@lmdslam republicans and democrats both suck. the new TEA party types are the best answer for us now. Small federal government, less taxation, fewer regulations, strong military.
The above comes from YouTube user "1Makyo". So why focus on boilerplate Teabagger script from some run-of-the-mill YouTube denizen?
Simple.
"Small federal government, less taxation, fewer regulations, strong military."
Let's break this down. In order for the United States to maintain its overgrown yet strong (in most respects) military in 63 countries, with over 250,000 military personnel and countless support staff, including contractors, the U.S. spends over $700 billion per year. That's more than other countries spend on their military forces combined. In contrast, China spends barely over $100 billion on their military.
Now that requires a pretty beefy federal government that's doing a fair bit of taxation. On the other hand, the small federal government desired by the Tea Party wouldn't be able to swing these types of expenditures. At best, the U.S. would have no choice but to cut the military aid, pack up the troops and send them home, and then shut down and gut the bases they were in. America's priority would suddenly shift to homeland defense. No more bodies coming from Iraq and Afghanistan. Cue the border wall between the U.S. and Mexico that the Tea Party wants.
The main problem with that is it will kick America's geopolitical chessboard from under it, and all of the carefully planned chess moves that involved military aid, interventions, counterterrorist works and plain old show of force will be for naught. Neocons will weep in anguish. If the U.S. wants to continue projecting force, something's gonna have to give.
The second problem comes from the taxation end. Given the wealthy and multinational corporations will be the most reluctant to pay their fair share in taxes (or believe what they're paying now is their fair share), the bulk of the tax burden will fall on the usual suspects -- the middle classes and the working poor. The whole idea of activating the "trickle-down effect" to spur consumer spending by relieving the "tax burden" from the wealthy and large businesses fell apart before America's very eyes during most of this year.

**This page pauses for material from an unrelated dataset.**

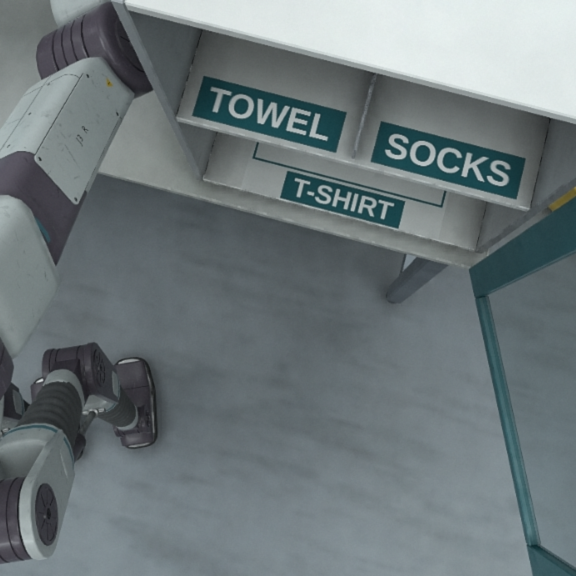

All of those tax cuts should have translated into spend-happy businesses and wealthy folk who hired more people and spend more money on more things just for the sake of spending, which should have translated into dollars trickling down from above and into the pockets of ordinary Joe Schmoes. Instead, the recession proved to companies that they could fire half of their workforce, force the other half to work twice as hard, and use the savings from firing the "dead weight" and their tax cuts to give their CEOs performance bonuses and better pay, while sitting on the rest of the money.
Now, how do you expect to fund your overgrown yet strong military if you have to rely largely on an exhausted tax base that is punitively hit with regressive taxes at every turn? Well, the U.S. military could start relying on corporate sponsorship as a way to shore up those funds. Businesses donated to the NYPD to shore up their operating costs during Occupy Wall Street, so there's nothing to stop them from throwing a few bones to the Army or Air Force every once in a while, in exchange for certain services...

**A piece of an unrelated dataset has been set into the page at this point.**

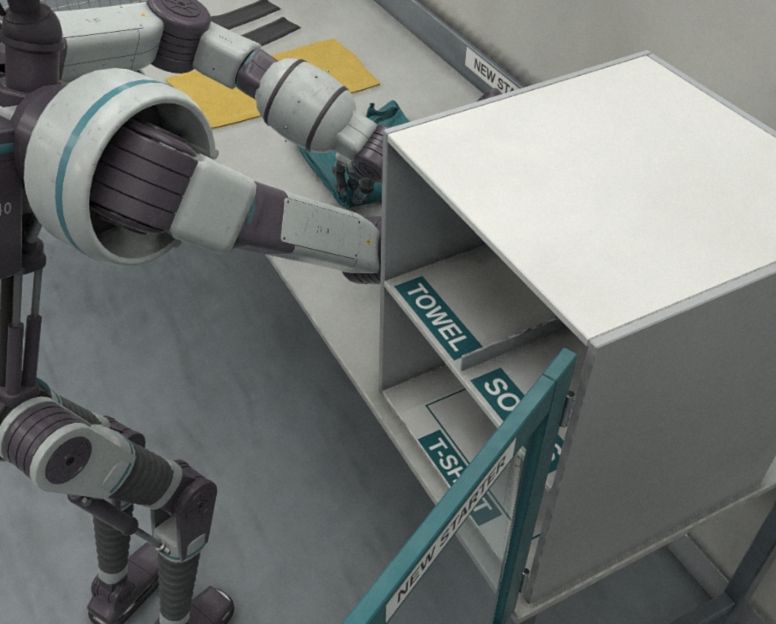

You could also push a flat tax akin to Herman Cain's old "9-9-9" or new "9-0-9" tax scheme. And since "half of Americans don't pay taxes," all you have to do is to make them pay by getting rid of certain deductions and credits! Say goodbye to the EIC and Making Work Pay. Of course, this may drive some to partake more heavily in welfare/assistance programs, but you can kick them off the rolls just as well, if those programs even exist anymore. But that still takes a pretty big federal government to pull off.
In the Tea Party-governed world of 1Makyo, the concept of "small federal government" is applied everywhere except the military, while it also receives private bankrolling from corporate sources, in exchange for playing mercenary whenever there's a natural resource that needs securing. As far as "fewer regulations" go, all you have to do is march backwards in time to see the environmental, commercial and health-related damages that will ensue.
Hmm...sounds like business as usual. Perhaps the Teabaggers aren't up for the whole "small federal government, less taxation, fewer regulations, strong military" theme, after all.